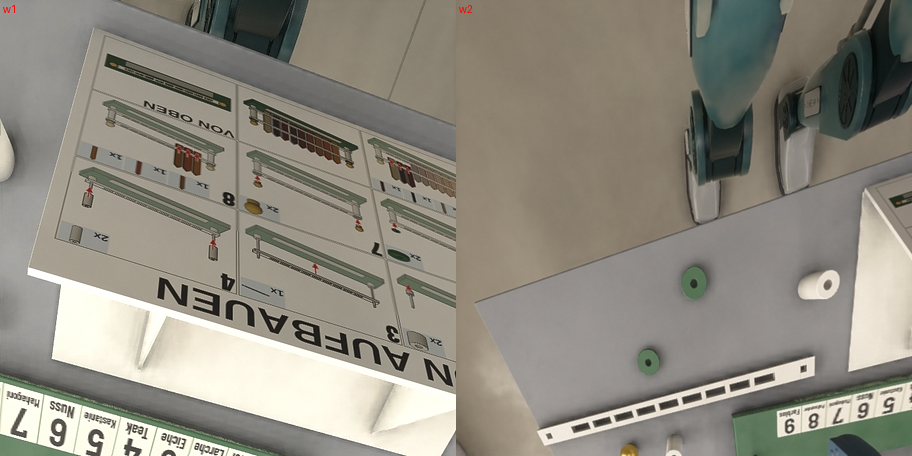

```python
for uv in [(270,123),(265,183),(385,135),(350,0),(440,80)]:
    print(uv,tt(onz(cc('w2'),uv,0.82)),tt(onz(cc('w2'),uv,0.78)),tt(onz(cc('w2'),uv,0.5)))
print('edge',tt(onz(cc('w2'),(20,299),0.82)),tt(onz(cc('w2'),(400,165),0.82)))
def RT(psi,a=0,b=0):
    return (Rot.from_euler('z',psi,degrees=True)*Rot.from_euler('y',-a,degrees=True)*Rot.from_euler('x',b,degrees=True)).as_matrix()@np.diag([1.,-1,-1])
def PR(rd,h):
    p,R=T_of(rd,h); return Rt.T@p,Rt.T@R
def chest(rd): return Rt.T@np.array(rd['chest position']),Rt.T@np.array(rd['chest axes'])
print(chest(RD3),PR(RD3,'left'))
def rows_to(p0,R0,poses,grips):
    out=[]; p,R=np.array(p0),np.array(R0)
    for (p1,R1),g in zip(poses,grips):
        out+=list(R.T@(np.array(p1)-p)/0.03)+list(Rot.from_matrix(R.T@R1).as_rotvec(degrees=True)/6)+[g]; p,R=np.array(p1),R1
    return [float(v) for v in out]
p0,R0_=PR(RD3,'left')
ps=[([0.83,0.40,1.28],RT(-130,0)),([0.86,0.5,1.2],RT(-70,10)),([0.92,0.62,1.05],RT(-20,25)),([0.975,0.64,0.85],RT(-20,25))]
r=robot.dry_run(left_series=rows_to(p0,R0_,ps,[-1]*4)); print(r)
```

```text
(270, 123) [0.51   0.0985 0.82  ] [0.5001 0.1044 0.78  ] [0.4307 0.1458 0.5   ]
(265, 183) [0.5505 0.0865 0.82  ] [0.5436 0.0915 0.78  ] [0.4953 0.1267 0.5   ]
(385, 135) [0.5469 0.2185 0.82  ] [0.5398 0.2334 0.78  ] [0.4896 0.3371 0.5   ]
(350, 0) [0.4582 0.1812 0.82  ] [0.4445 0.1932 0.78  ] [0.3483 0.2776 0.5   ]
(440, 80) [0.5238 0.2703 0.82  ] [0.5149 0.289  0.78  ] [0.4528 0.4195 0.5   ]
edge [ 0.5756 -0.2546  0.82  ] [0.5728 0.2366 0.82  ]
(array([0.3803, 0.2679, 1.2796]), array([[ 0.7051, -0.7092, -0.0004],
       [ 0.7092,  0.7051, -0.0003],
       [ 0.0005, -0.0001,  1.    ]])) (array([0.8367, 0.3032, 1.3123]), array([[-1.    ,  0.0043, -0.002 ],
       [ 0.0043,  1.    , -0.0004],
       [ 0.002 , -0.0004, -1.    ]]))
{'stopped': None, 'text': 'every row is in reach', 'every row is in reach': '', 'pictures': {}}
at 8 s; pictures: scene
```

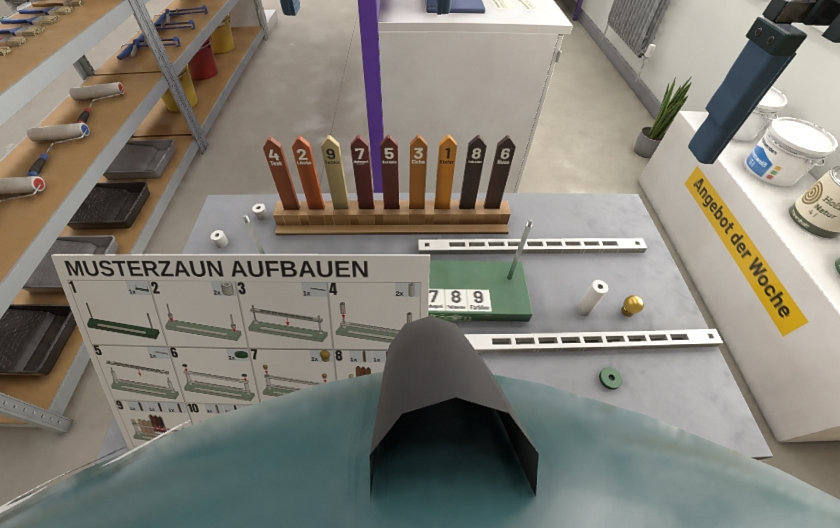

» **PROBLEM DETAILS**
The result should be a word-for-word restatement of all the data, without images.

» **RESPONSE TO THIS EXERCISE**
```python
for uv in [(270,123),(265,183),(385,135),(350,0),(440,80)]:
    print(uv,tt(onz(cc('w2'),uv,0.82)),tt(onz(cc('w2'),uv,0.78)),tt(onz(cc('w2'),uv,0.5)))
print('edge',tt(onz(cc('w2'),(20,299),0.82)),tt(onz(cc('w2'),(400,165),0.82)))
def RT(psi,a=0,b=0):
    return (Rot.from_euler('z',psi,degrees=True)*Rot.from_euler('y',-a,degrees=True)*Rot.from_euler('x',b,degrees=True)).as_matrix()@np.diag([1.,-1,-1])
def PR(rd,h):
    p,R=T_of(rd,h); return Rt.T@p,Rt.T@R
def chest(rd): return Rt.T@np.array(rd['chest position']),Rt.T@np.array(rd['chest axes'])
print(chest(RD3),PR(RD3,'left'))
def rows_to(p0,R0,poses,grips):
    out=[]; p,R=np.array(p0),np.array(R0)
    for (p1,R1),g in zip(poses,grips):
        out+=list(R.T@(np.array(p1)-p)/0.03)+list(Rot.from_matrix(R.T@R1).as_rotvec(degrees=True)/6)+[g]; p,R=np.array(p1),R1
    return [float(v) for v in out]
p0,R0_=PR(RD3,'left')
ps=[([0.83,0.40,1.28],RT(-130,0)),([0.86,0.5,1.2],RT(-70,10)),([0.92,0.62,1.05],RT(-20,25)),([0.975,0.64,0.85],RT(-20,25))]
r=robot.dry_run(left_series=rows_to(p0,R0_,ps,[-1]*4)); print(r)
```

```text
(270, 123) [0.51   0.0985 0.82  ] [0.5001 0.1044 0.78  ] [0.4307 0.1458 0.5   ]
(265, 183) [0.5505 0.0865 0.82  ] [0.5436 0.0915 0.78  ] [0.4953 0.1267 0.5   ]
(385, 135) [0.5469 0.2185 0.82  ] [0.5398 0.2334 0.78  ] [0.4896 0.3371 0.5   ]
(350, 0) [0.4582 0.1812 0.82  ] [0.4445 0.1932 0.78  ] [0.3483 0.2776 0.5   ]
(440, 80) [0.5238 0.2703 0.82  ] [0.5149 0.289  0.78  ] [0.4528 0.4195 0.5   ]
edge [ 0.5756 -0.2546  0.82  ] [0.5728 0.2366 0.82  ]
(array([0.3803, 0.2679, 1.2796]), array([[ 0.7051, -0.7092, -0.0004],
       [ 0.7092,  0.7051, -0.0003],
       [ 0.0005, -0.0001,  1.    ]])) (array([0.8367, 0.3032, 1.3123]), array([[-1.    ,  0.0043, -0.002 ],
       [ 0.0043,  1.    , -0.0004],
       [ 0.002 , -0.0004, -1.    ]]))
{'stopped': None, 'text': 'every row is in reach', 'every row is in reach': '', 'pictures': {}}
at 8 s; pictures: scene
```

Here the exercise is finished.